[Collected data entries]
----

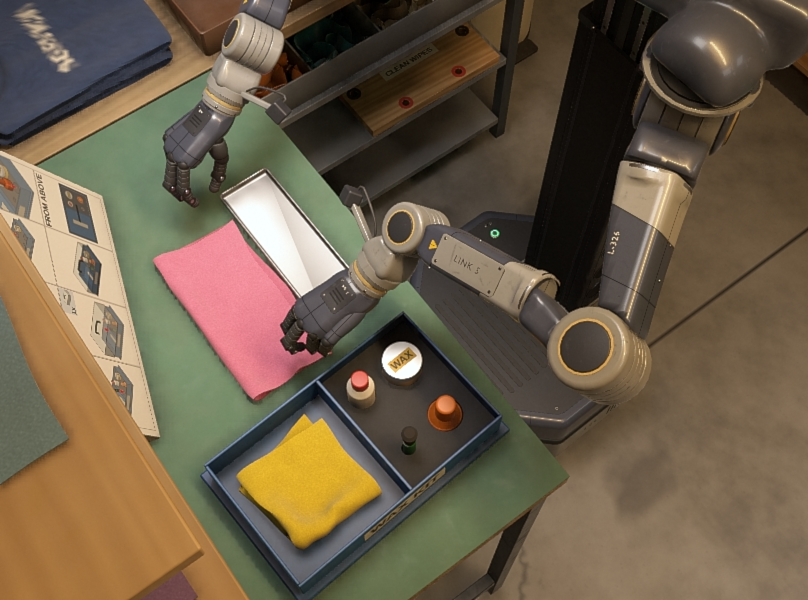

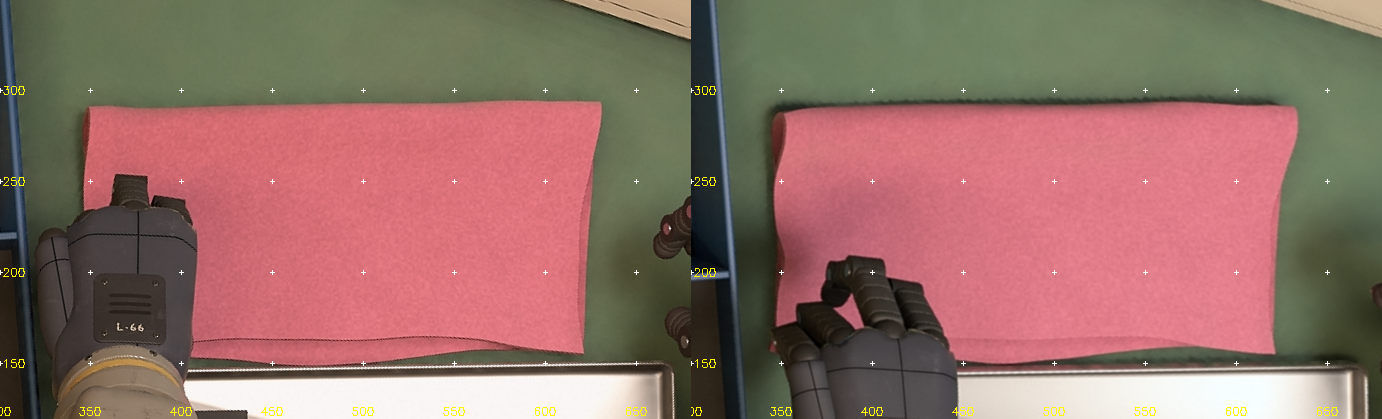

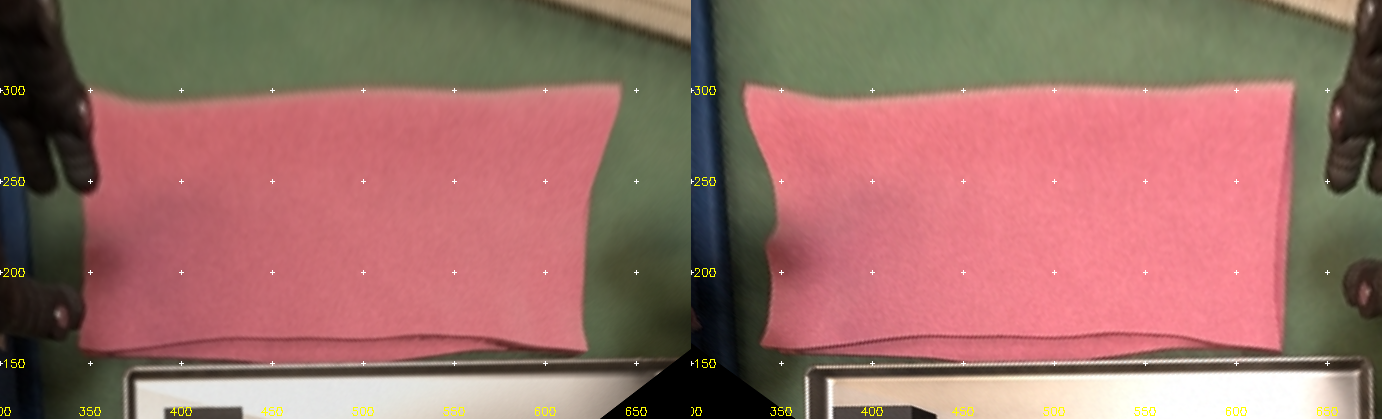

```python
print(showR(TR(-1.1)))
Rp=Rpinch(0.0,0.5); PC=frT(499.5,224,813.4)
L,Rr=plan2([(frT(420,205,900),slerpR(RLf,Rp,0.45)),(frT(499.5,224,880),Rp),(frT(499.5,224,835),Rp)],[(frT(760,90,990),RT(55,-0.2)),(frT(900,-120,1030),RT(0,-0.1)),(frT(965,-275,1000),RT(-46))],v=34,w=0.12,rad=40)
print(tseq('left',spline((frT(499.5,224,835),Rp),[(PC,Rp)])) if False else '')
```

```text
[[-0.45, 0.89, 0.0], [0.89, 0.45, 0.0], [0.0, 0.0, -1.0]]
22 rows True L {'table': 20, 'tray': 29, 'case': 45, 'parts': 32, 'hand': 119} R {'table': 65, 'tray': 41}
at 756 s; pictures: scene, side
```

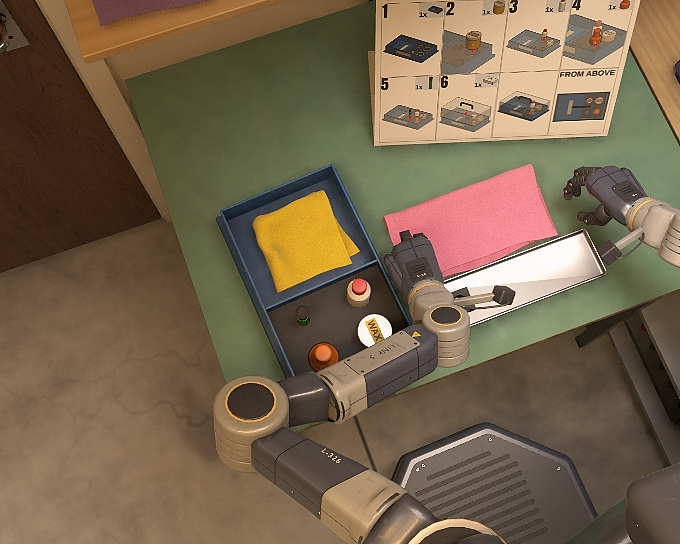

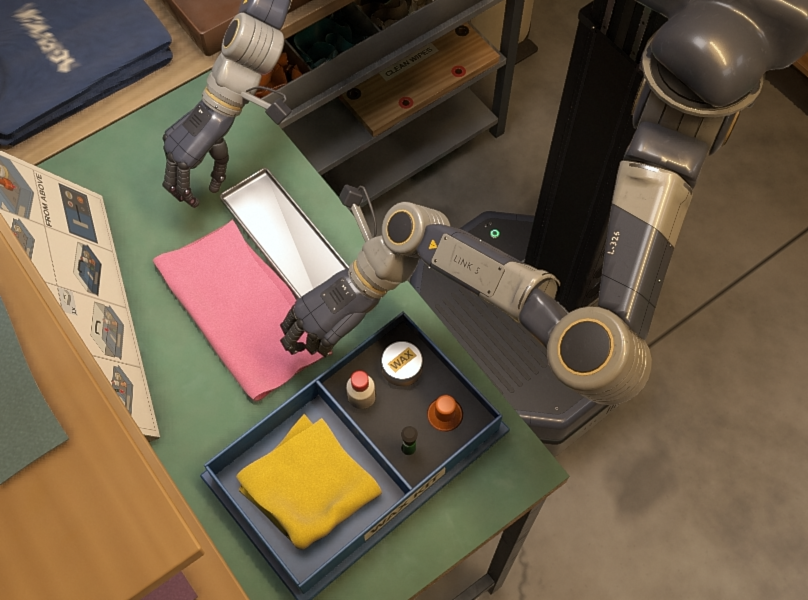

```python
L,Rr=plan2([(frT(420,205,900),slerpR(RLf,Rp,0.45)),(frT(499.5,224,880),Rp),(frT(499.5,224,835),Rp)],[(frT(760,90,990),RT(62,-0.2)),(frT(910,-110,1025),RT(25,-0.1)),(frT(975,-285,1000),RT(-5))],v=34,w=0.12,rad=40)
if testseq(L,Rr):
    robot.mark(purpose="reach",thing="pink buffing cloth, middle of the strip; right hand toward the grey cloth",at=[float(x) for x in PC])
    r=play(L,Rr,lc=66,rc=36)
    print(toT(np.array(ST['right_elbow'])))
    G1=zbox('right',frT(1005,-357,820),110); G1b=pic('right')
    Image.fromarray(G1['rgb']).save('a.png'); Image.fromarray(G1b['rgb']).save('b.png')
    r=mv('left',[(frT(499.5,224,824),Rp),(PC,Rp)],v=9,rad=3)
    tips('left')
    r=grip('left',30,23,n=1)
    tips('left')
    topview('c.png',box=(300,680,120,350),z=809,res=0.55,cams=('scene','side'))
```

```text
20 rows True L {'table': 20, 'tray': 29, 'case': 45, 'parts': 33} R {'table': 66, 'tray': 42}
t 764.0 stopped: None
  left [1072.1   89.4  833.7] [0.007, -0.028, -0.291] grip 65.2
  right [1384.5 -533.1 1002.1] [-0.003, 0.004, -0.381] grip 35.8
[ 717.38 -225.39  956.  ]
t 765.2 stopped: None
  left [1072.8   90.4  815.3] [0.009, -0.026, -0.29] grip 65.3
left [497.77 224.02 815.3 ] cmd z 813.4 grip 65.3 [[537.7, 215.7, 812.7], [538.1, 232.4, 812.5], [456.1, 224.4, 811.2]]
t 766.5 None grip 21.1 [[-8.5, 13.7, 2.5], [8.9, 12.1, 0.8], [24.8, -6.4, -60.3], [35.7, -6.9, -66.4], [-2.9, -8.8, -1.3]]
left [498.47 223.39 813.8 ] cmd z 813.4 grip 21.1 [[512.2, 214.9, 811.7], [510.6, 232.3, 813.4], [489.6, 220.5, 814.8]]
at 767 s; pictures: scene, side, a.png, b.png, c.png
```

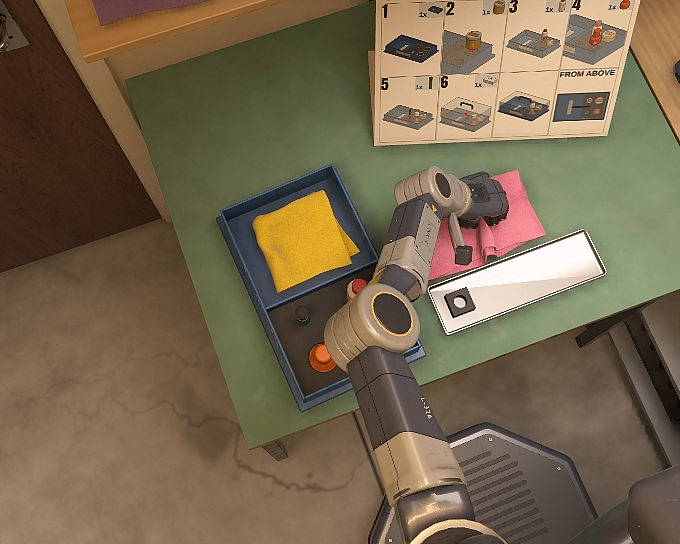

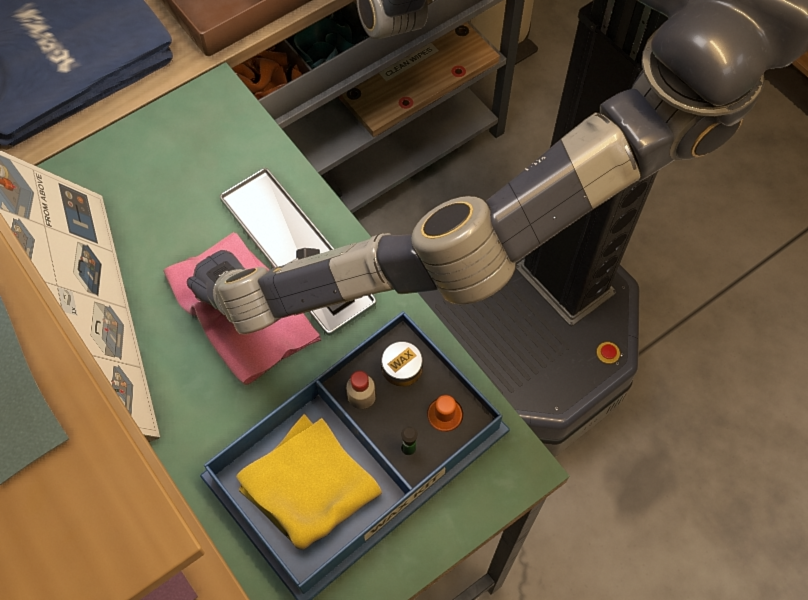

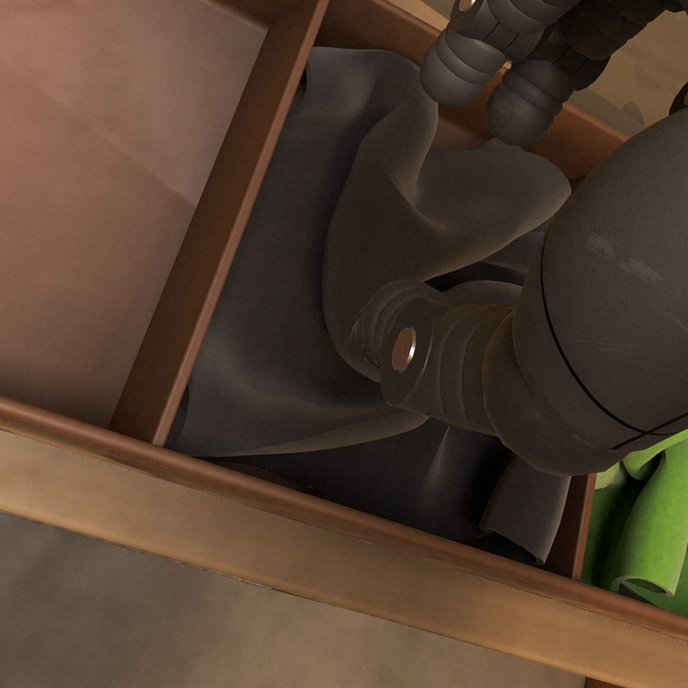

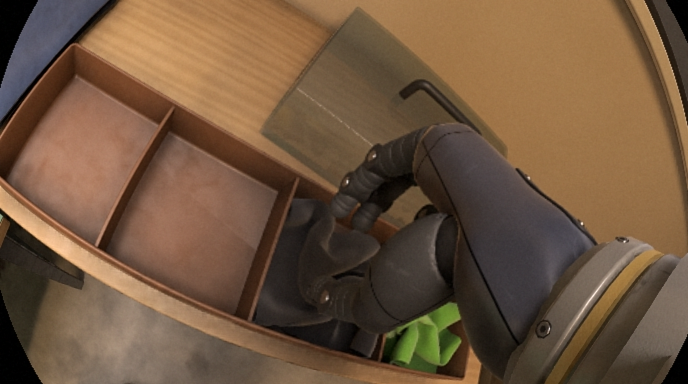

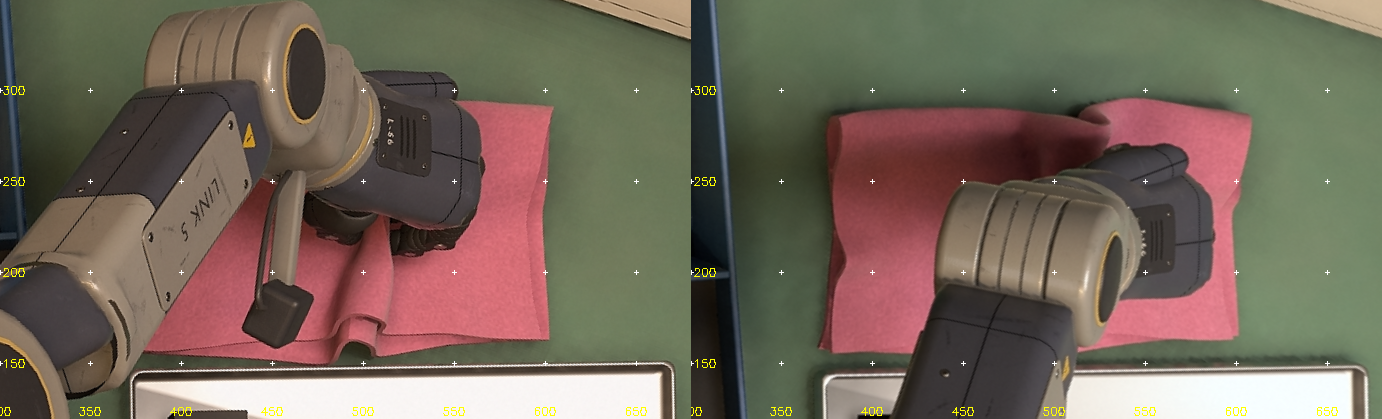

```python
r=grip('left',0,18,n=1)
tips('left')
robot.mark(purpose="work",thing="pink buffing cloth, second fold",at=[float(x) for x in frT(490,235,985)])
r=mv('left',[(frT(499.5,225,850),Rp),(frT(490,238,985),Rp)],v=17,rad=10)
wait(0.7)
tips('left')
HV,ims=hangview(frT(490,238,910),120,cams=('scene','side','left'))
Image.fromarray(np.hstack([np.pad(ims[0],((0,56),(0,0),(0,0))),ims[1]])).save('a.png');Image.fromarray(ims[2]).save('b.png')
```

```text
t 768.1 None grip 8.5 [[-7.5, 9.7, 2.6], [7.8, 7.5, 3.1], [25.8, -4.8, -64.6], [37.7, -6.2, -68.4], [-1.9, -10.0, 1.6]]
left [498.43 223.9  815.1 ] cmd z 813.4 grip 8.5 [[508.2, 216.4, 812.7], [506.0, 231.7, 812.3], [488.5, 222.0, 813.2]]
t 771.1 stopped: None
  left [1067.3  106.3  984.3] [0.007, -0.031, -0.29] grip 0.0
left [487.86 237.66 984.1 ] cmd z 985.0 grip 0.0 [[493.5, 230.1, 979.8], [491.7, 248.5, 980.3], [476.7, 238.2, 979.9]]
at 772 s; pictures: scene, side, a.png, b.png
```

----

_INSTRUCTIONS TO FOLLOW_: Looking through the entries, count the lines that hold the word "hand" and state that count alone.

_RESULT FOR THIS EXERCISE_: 2